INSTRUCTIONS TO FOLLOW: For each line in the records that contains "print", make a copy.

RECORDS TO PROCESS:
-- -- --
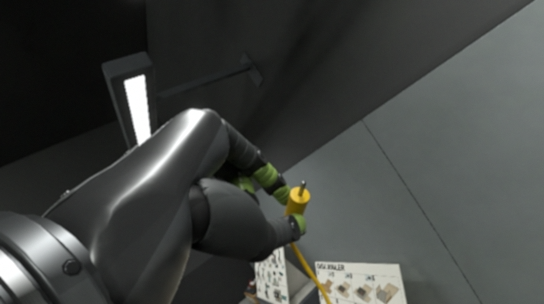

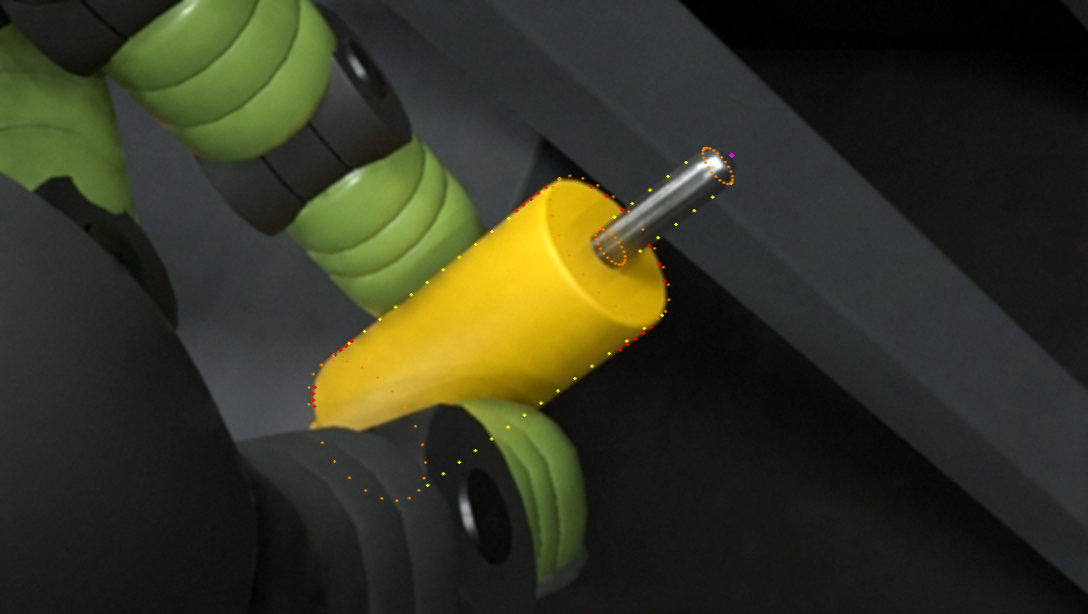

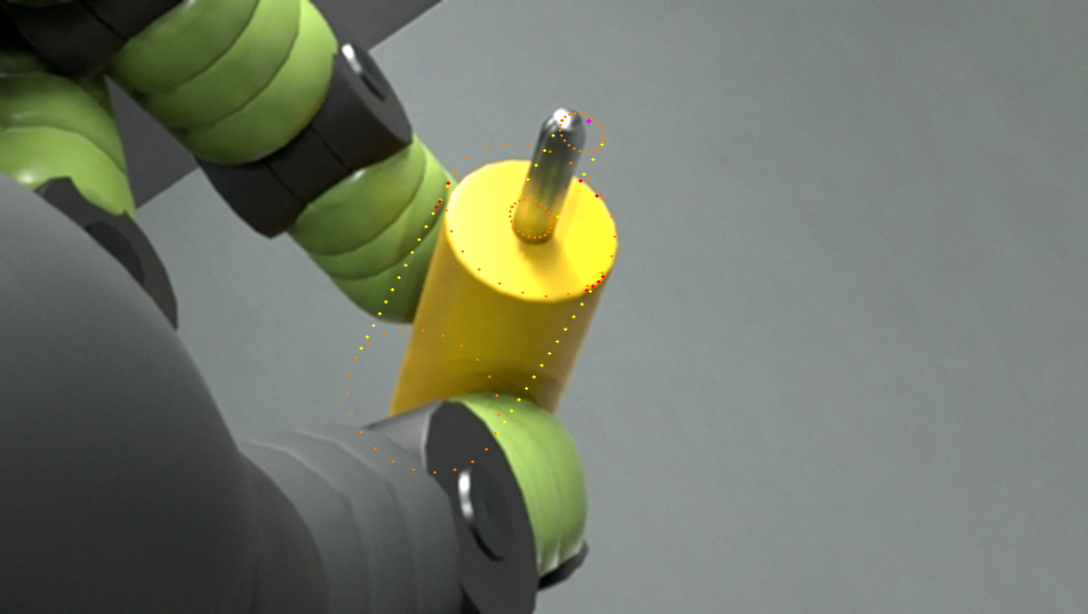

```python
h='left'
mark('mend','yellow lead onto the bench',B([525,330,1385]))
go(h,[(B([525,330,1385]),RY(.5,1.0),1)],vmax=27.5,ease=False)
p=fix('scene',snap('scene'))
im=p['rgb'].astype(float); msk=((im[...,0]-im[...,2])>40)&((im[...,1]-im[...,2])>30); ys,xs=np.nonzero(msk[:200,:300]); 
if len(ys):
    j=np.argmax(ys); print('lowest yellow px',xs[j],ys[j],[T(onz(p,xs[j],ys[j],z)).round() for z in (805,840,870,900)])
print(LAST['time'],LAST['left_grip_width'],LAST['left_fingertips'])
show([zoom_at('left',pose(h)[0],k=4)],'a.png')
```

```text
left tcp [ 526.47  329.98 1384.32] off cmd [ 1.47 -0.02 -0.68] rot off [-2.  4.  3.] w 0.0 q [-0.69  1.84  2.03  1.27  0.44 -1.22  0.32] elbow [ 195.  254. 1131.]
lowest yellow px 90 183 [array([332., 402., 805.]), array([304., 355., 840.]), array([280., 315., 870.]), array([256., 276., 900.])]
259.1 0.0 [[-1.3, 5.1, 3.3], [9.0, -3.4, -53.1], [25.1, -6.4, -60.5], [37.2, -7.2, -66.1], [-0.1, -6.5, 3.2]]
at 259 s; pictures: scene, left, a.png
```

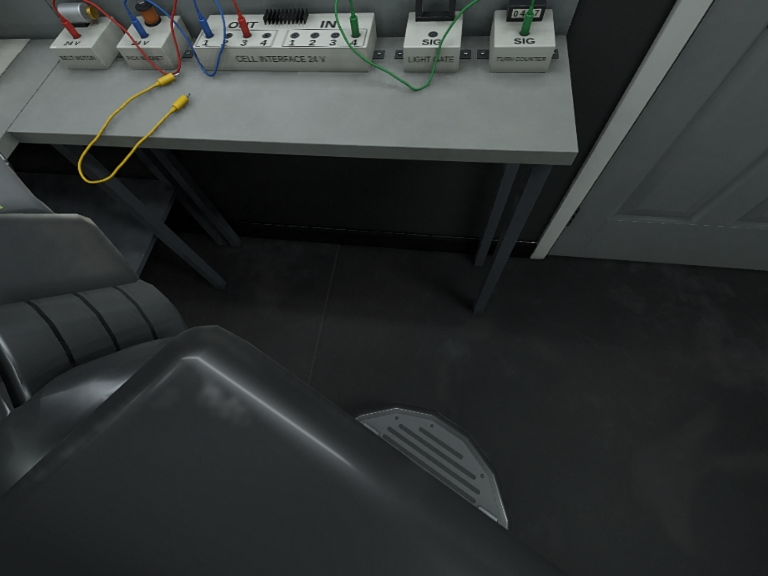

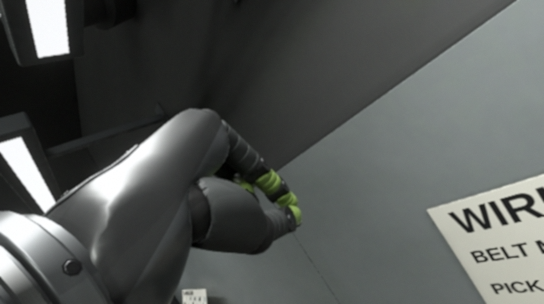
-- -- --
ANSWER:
    j=np.argmax(ys); print('lowest yellow px',xs[j],ys[j],[T(onz(p,xs[j],ys[j],z)).round() for z in (805,840,870,900)])
print(LAST['time'],LAST['left_grip_width'],LAST['left_fingertips'])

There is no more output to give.